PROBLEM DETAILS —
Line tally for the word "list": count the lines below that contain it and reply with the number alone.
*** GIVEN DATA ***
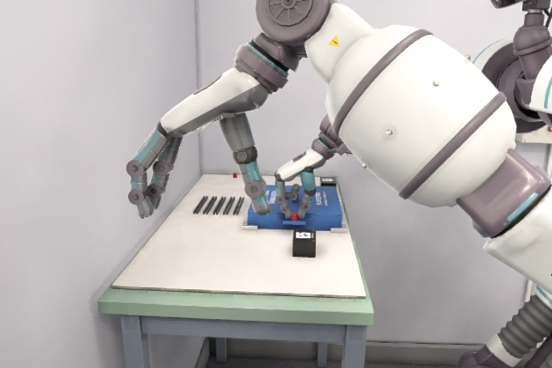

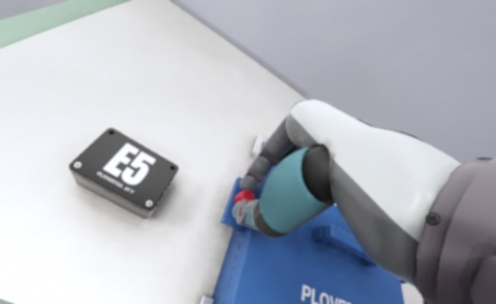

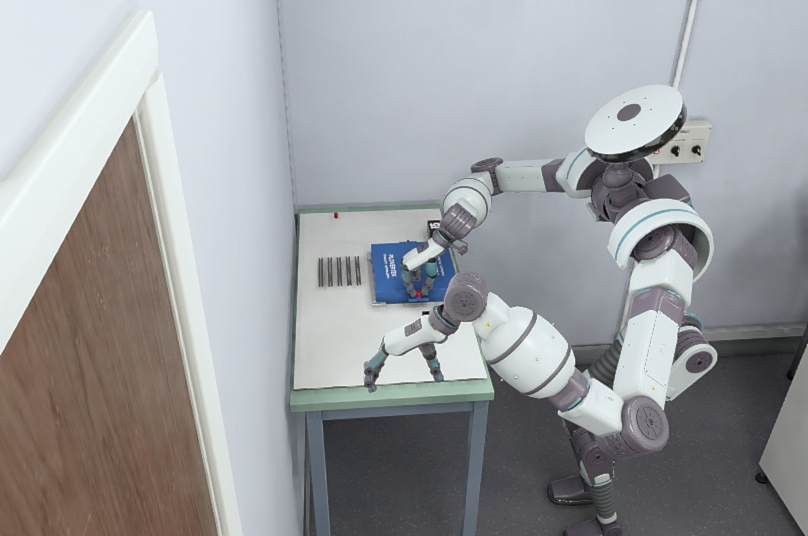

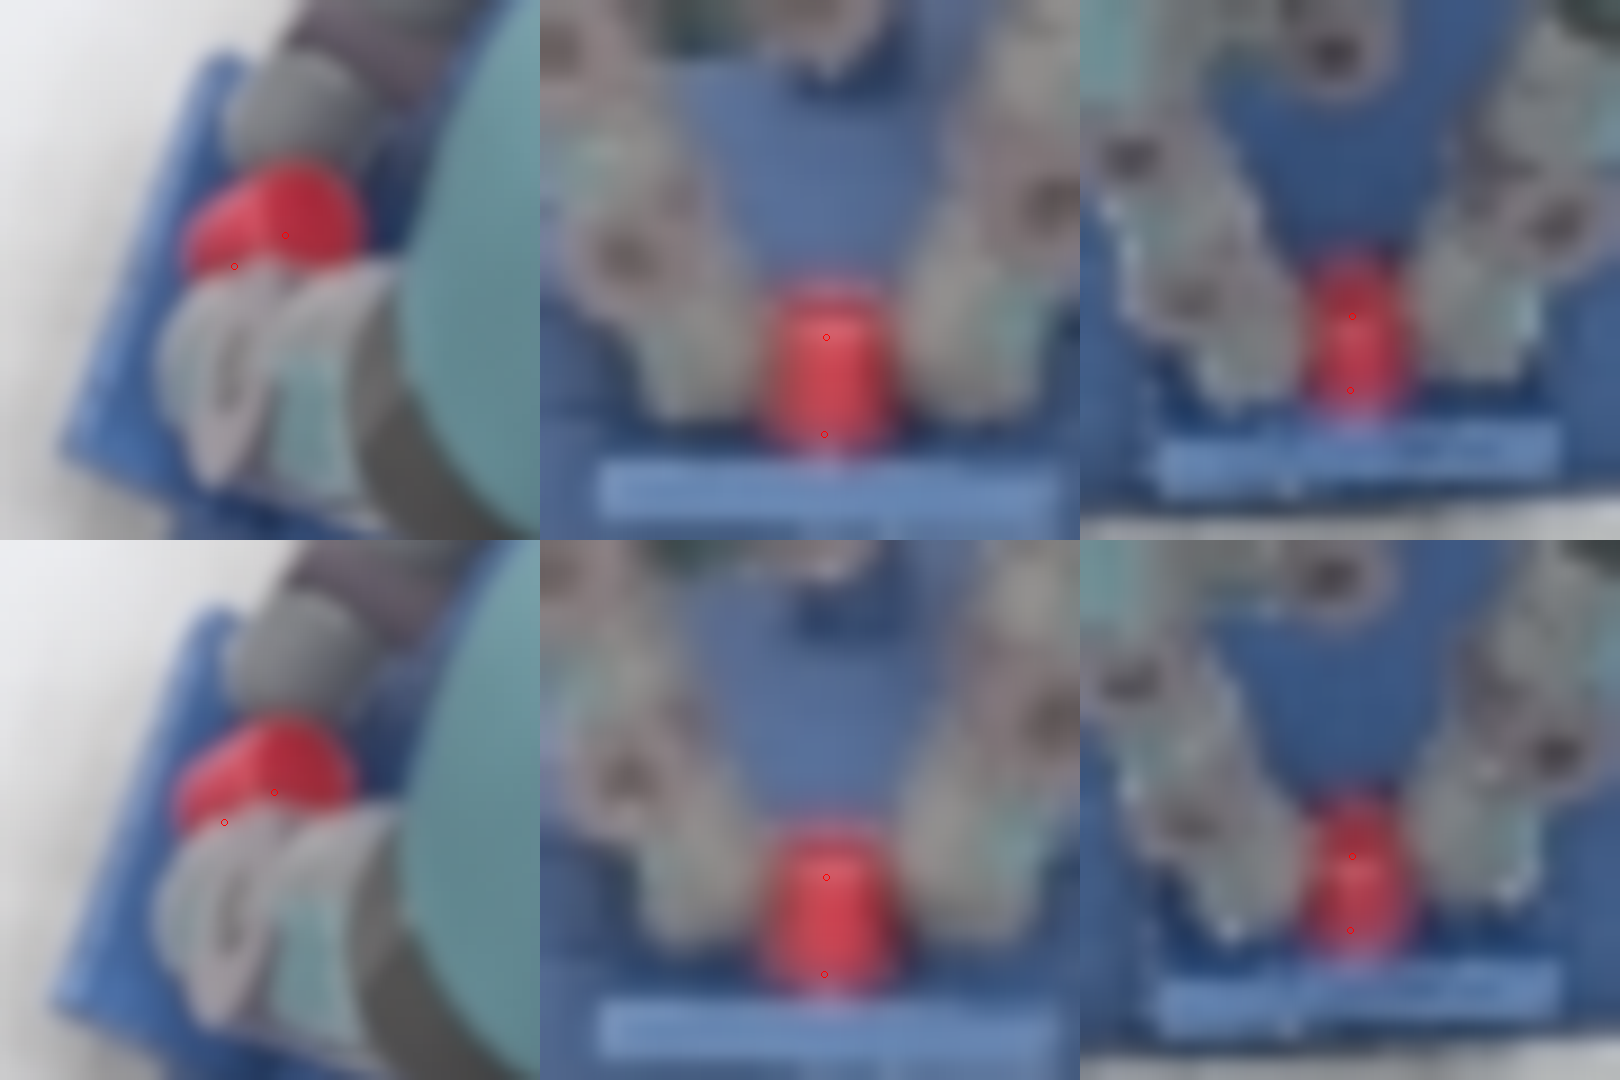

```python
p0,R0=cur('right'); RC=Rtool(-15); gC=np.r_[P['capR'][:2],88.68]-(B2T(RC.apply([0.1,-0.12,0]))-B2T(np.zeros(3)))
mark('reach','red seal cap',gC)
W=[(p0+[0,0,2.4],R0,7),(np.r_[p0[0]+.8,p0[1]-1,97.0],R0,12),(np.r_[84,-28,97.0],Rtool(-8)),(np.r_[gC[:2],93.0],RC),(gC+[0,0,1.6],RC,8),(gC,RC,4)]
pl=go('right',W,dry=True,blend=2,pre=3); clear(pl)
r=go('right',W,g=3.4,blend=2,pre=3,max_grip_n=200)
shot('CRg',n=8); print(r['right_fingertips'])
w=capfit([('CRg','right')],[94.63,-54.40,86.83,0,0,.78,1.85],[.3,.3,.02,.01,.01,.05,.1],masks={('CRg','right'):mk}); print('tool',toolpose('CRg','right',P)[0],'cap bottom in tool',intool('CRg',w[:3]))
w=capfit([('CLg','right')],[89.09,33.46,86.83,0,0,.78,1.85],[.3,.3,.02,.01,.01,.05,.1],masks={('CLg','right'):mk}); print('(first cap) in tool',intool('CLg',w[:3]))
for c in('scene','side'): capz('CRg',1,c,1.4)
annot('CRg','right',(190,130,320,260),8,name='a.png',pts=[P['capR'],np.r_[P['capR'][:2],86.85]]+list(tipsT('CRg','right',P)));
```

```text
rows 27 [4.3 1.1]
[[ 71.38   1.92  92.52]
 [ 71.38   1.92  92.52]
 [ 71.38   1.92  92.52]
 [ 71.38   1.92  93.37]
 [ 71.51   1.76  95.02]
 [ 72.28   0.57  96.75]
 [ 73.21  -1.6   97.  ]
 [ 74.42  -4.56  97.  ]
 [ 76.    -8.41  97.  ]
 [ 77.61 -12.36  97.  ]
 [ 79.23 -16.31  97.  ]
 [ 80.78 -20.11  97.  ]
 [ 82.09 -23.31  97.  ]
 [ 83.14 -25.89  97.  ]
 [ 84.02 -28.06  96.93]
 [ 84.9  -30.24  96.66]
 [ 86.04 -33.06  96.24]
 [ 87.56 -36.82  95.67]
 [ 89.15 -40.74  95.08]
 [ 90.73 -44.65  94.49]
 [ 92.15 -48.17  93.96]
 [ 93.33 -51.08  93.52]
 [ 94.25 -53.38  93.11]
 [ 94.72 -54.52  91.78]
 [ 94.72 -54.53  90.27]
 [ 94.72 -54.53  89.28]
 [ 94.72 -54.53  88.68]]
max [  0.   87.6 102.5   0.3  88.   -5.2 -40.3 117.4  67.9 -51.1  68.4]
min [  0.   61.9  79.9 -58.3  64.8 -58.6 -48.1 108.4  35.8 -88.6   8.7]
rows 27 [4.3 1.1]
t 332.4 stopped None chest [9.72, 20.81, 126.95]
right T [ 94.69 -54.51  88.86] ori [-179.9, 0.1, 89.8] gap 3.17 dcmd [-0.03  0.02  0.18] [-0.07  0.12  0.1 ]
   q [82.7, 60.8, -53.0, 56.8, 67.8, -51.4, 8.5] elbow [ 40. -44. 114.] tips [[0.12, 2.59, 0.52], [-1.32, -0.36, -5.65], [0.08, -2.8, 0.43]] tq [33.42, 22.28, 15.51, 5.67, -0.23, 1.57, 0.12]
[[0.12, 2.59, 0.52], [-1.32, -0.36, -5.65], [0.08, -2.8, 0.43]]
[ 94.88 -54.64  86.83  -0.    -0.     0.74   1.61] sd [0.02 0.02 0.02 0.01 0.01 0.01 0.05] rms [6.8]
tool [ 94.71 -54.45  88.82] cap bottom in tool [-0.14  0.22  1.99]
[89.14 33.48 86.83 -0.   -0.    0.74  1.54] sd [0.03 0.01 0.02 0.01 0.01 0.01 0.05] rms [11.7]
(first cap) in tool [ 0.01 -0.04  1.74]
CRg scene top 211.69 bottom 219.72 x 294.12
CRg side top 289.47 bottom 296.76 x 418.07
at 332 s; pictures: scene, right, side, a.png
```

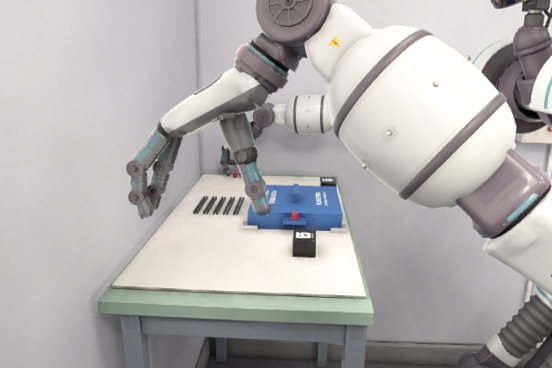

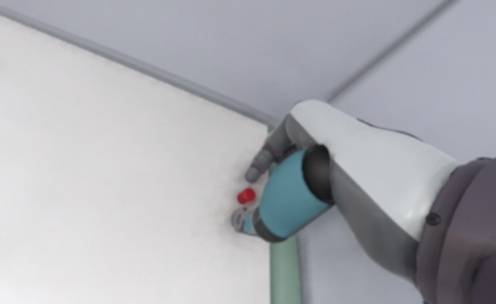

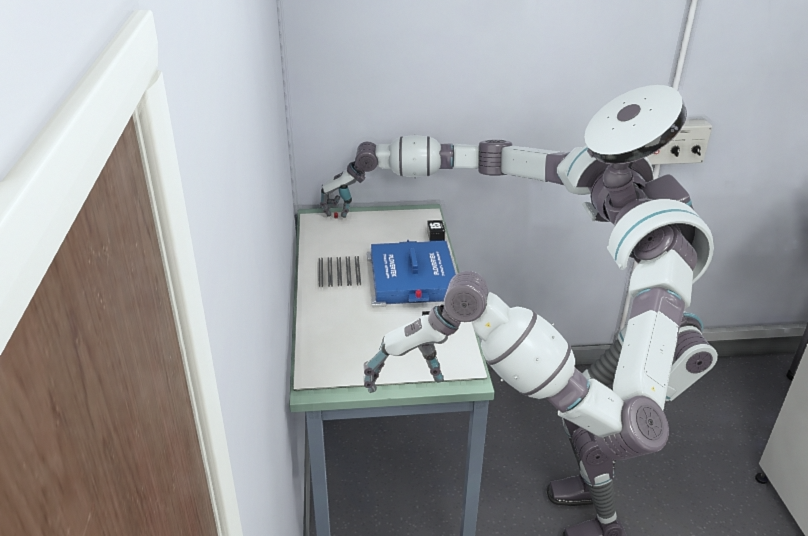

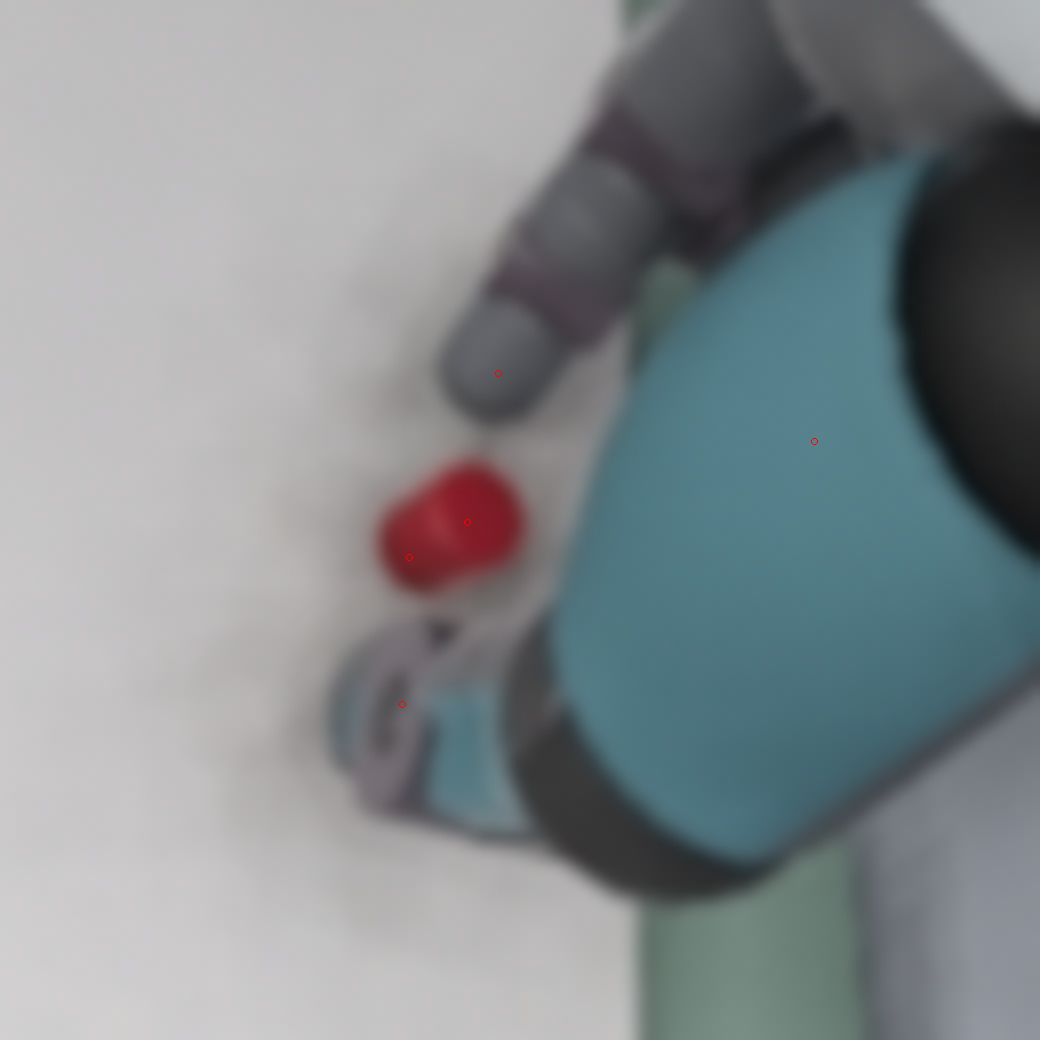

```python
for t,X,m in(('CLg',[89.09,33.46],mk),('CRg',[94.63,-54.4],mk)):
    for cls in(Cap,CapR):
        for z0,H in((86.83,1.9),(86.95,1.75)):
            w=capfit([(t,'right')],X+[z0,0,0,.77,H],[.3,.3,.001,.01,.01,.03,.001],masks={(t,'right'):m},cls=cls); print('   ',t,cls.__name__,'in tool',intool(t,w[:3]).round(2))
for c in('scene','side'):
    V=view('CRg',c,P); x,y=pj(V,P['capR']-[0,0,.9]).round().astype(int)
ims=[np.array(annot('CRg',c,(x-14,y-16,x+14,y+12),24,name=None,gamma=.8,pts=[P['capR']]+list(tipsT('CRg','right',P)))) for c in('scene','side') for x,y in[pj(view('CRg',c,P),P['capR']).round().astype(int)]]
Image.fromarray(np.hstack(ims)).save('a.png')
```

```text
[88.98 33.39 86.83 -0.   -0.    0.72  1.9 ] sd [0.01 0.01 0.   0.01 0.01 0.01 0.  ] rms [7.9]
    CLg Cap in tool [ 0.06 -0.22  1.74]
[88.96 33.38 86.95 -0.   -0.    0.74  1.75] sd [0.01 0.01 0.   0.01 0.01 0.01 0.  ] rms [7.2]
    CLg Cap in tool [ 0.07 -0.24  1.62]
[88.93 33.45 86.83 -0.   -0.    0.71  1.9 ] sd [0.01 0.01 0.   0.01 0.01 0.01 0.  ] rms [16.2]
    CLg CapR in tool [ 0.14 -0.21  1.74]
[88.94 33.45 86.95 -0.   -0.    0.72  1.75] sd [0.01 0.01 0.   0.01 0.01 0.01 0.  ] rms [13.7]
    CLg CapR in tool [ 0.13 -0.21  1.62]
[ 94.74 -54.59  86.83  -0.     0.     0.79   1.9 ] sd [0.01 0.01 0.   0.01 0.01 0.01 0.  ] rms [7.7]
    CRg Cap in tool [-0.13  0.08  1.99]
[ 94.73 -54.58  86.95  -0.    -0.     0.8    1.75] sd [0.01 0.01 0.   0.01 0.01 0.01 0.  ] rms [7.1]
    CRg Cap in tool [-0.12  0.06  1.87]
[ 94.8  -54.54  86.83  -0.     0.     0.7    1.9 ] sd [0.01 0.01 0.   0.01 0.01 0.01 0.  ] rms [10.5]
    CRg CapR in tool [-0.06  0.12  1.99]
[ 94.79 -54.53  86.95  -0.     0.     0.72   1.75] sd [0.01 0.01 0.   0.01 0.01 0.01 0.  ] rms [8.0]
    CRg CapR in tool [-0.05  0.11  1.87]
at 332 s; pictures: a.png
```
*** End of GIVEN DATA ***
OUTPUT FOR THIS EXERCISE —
2